The severe penalties filmmakers and marketers suffered for ostensible violations of the censorship, as well as requirements like having to pass a script through the censorship board before shooting or individual registration with the board, led many of them to flee Kano state, moving film productions to already established film hubs in Kaduna, Jos, and Abuja. Although many filmmakers continued to take their works to the KSCB so that they could access the powerful Kano market, others refused to register, identifying themselves as “Nigerian filmmakers” and using their certificate from the NFVCB to bypass the KSCB. After the arrests began, such films were generally labeled ‘not for sale in Kano’ and if found in Kano were known as ‘cocaine’. Ironically, the effect of this exodus of filmmakers had the effect of opening up the Hausa film industry to the larger world of filmmaking in Nigeria, what Kannywood/Nollywood star Ali Nuhu recognized, in a Weekly Trust interview, as a “blessing in disguise”. In 2011, the censorship crisis was largely resolved when a Rabi’u Kwankwaso, governor when the KSCB was first formed in 2001, was voted back in. He re-appointed as executive director of the censorship board the man who had originally headed the board.
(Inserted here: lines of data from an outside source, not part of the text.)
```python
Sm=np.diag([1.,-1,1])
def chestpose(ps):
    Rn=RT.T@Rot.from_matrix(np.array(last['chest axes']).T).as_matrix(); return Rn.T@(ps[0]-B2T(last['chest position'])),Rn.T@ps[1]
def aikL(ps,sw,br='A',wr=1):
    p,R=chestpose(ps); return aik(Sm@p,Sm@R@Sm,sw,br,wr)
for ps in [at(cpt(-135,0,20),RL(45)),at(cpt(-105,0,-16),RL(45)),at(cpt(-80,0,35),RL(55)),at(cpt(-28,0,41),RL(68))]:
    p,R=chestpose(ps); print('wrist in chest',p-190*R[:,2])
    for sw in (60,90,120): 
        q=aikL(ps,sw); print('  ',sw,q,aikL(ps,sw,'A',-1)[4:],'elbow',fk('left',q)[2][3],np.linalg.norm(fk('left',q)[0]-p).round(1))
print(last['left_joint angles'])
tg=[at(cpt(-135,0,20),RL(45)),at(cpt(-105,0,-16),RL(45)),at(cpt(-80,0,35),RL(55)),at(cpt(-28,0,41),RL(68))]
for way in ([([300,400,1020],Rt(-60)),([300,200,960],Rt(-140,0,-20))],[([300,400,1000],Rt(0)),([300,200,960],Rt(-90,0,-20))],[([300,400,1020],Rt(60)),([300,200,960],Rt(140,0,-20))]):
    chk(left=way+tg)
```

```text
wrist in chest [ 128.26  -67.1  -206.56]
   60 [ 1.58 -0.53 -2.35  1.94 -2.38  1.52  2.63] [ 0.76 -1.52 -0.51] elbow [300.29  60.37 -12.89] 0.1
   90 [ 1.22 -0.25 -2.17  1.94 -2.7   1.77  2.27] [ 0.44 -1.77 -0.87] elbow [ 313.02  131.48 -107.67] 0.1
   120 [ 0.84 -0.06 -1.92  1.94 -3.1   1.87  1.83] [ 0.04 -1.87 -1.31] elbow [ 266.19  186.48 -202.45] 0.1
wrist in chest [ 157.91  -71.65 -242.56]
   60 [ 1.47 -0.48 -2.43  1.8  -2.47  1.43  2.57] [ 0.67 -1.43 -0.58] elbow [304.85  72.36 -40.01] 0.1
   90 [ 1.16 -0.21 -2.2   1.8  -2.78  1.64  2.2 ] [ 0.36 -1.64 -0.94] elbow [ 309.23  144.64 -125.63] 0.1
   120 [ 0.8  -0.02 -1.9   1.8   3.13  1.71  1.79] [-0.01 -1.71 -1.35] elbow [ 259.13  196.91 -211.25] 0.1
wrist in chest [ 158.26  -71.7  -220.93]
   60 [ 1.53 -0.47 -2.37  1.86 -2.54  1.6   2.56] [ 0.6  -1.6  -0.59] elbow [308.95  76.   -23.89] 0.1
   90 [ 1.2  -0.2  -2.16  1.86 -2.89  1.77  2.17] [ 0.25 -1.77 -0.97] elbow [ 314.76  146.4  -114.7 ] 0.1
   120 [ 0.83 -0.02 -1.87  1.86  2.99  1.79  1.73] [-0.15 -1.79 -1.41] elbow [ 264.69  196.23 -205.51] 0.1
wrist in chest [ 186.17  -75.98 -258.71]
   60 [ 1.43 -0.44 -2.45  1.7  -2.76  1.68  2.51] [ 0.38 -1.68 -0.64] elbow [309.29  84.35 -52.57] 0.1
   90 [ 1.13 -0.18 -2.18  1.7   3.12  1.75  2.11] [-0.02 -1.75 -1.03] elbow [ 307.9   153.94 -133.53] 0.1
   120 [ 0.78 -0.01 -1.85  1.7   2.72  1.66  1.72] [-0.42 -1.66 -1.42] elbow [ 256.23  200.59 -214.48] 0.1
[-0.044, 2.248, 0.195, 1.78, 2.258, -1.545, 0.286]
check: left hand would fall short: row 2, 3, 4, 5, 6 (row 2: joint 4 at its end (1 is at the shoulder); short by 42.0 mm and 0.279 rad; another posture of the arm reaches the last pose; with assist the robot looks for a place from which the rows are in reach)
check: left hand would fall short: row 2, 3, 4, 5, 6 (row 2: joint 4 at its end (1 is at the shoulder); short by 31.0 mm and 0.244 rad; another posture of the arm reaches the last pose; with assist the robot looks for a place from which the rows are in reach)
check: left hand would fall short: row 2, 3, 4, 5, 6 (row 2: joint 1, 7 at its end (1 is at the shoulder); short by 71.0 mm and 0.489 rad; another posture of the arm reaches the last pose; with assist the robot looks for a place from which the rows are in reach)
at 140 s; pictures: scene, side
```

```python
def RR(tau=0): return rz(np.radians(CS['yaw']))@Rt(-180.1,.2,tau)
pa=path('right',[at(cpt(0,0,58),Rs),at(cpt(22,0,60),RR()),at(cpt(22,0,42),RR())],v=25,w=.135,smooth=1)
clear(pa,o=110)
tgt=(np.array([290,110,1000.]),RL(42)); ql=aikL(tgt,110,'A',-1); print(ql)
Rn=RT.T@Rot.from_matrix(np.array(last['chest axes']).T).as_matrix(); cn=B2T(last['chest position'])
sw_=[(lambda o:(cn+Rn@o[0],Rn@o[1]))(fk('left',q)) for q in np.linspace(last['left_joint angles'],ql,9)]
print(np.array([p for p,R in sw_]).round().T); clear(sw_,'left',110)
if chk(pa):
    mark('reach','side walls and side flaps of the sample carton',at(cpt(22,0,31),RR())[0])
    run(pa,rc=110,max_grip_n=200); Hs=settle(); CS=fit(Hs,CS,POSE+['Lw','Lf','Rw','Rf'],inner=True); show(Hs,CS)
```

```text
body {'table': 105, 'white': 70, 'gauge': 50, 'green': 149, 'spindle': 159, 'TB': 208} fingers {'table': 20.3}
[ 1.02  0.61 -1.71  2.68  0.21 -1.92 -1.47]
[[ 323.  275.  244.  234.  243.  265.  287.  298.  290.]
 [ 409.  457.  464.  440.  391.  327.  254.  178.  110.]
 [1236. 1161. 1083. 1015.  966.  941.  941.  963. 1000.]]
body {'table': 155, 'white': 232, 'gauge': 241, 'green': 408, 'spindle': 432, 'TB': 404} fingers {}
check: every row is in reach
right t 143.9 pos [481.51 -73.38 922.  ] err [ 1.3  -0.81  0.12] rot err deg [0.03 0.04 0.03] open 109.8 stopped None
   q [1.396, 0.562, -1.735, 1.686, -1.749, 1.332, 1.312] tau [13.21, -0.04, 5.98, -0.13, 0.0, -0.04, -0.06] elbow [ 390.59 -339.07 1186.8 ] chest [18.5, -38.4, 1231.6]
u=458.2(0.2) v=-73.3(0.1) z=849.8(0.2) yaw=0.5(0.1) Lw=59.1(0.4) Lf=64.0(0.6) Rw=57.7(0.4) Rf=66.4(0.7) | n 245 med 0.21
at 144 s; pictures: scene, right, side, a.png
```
On set of the film Mutallab, directed by Aminu Saira and produced by Nasir Gwangwazo (c) Carmen McCain

Now in 2012, the Hausa film industry is stronger than ever. Among the most popular directors is Aminu Saira, who with partners like scriptwriter and producer Nasir Gwangwazo or musician and producer Nazifi Asnanic, produce hit after hit. Falalu Dorayi is also a director to watch for. One of the best Hausa films I have seen is Dorayi’s 2011 Zarar Bunu based on Nazir Adam Salih’s 2003 thriller novel Linzamin Shaid’an. And while Hausa filmmakers often complain that unlike the investment of a Southern elite in Nollywood, few northern elite have become involved in Kannywood, there are a couple of bankers who have begun producing films. Former banker Aisha Halilu founded Kumbo Productions and has become a major force in the Hausa film industry, beginning with her hit film Sanafahna in 2006 and continuing with films like Gudun Kaddara, Duniyar MuMakuwa, and Noor. Her films have an attention to detail that was missing from many earlier Hausa films.  In 2010, banker Muhammad Dahiru, owner of the Jos-based company 3sp International, released the beautifully shot film Hamza, set during the pre-colonial days of the slave trade. He told me he shot the film in English and featured a cast from both Nollywood and Kannywood to “sell our culture” to the nation. Jos-based marketer Aminu Hudu Ilyasu told me that the film had not sold as well in the north as it had in the south, speculating that it was because the film was in English.  But Dahiru insists that, although according to his research the Hausa film market is more profitable than the southern industry, “I didn’t do Hamza for the north, I did it for the whole country, and I’m glad the southern part of the country has accepted it.” Dahiru is also behind the Savannah International Film Awards which he focused on Kannywood to promote the industry. Dahiru has great hopes for the future, telling me that foreign filmmakers had told him, “You are using one camera to shoot, and you are coming up with this? You are doing a wonderful job. What if you have all the required facilities, then you will do more than what some of us are doing over there.” His dream is to see northern Nigerian films in mainstream cinemas all over the world. And with the rise of the “new Nollywood” cinema in the south, that is, perhaps, not far off.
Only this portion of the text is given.